Abstract

Background: Acute Myocardial Infarction (AMI) is a type of coronary heart disease with high morbidity and mortality. The renin-angiotensin-aldosterone system (RAAS) is an important endocrine system in controlling blood pressure and cardiovascular homeostasis and is responsible for AMI. In patients with AMI or a heart attack, sacubitril/valsartan has been shown to reduce the risk of heart failure and death. This study aims to evaluate the effect of sacubitril/valsartan in AMI patients. Methods: In order to evaluate the effects of sacubitril/valsartan in patients with AMI, three databases, including PubMed, Cochrane Library, and the ClinicalTrials website, were searched. The final search was performed in January 2023. The meta‑analysis was subsequently performed with Revman 5.4 software and a total of three studies were included.
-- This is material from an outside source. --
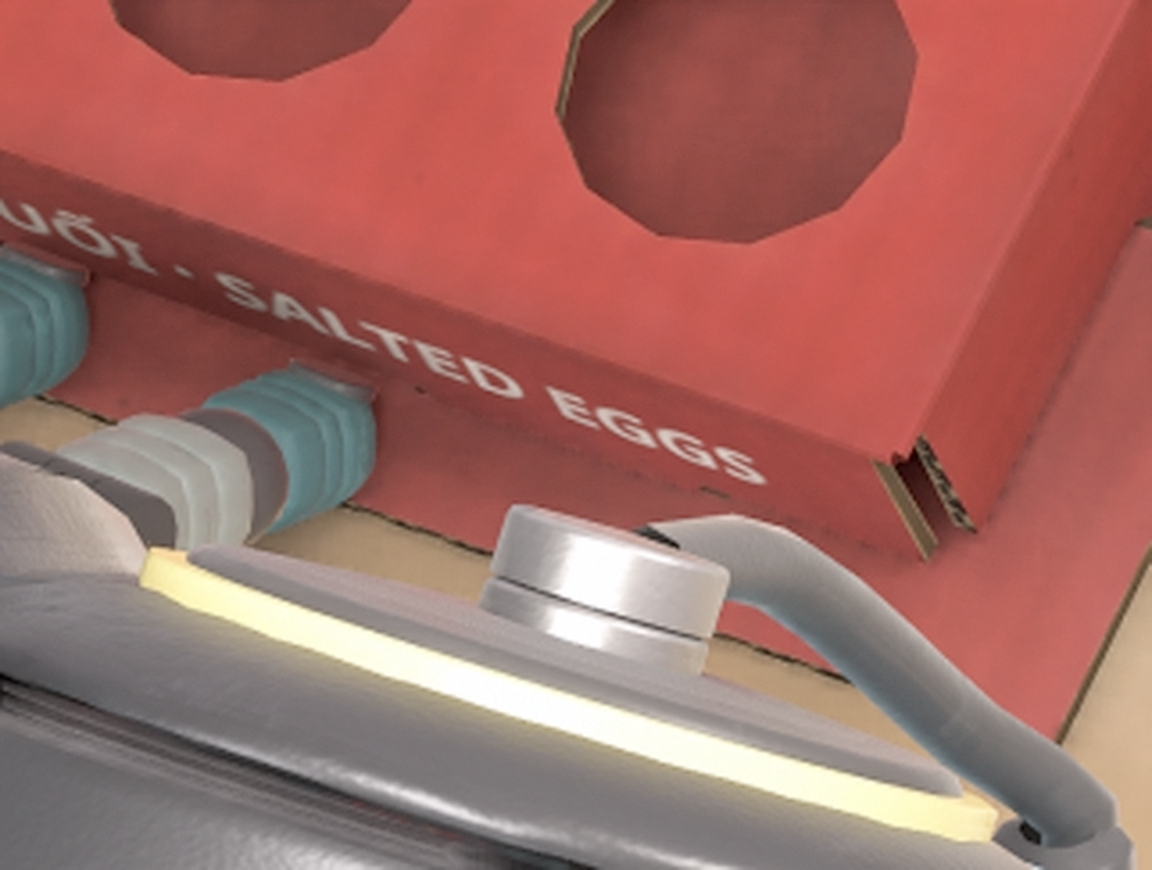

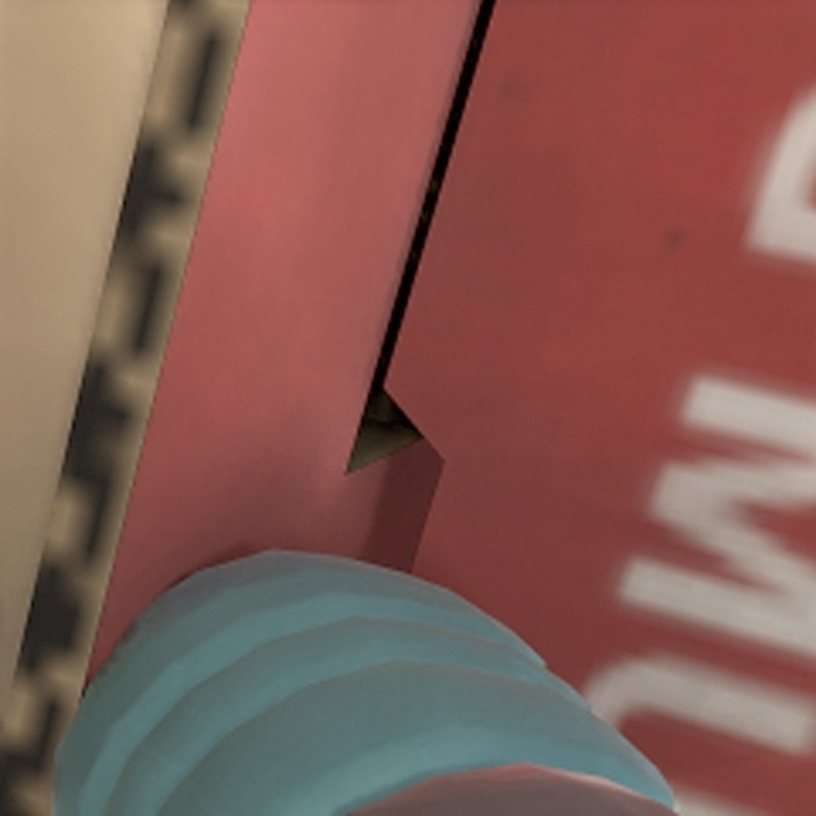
Results: The results of the main outcomes showed that sacubitril/valsartan has no significant reduction in major adverse cardiovascular and cerebrovascular events (MACCEs) odds ratio (OR), 0.70; 95% confidence interval (CI), 0.38‑1.30; P=0.26] and incidence of acute heart failure (AHF) (OR, 0.52; 95% CI, 0.24‑1.15; P=0.11). The secondary outcomes showed no effect of sacubitril/valsartan to increase left ventricular remodeling. Conclusion: In conclusion, the present meta‑analysis revealed that sacubitril/valsartan could not effectively reduce the incidence of MACCEs and AHF in patients with AMI. In the future, a meta‑analysis study will be designed with many studies to reduce the incidence of MACCEs and AHF effectively.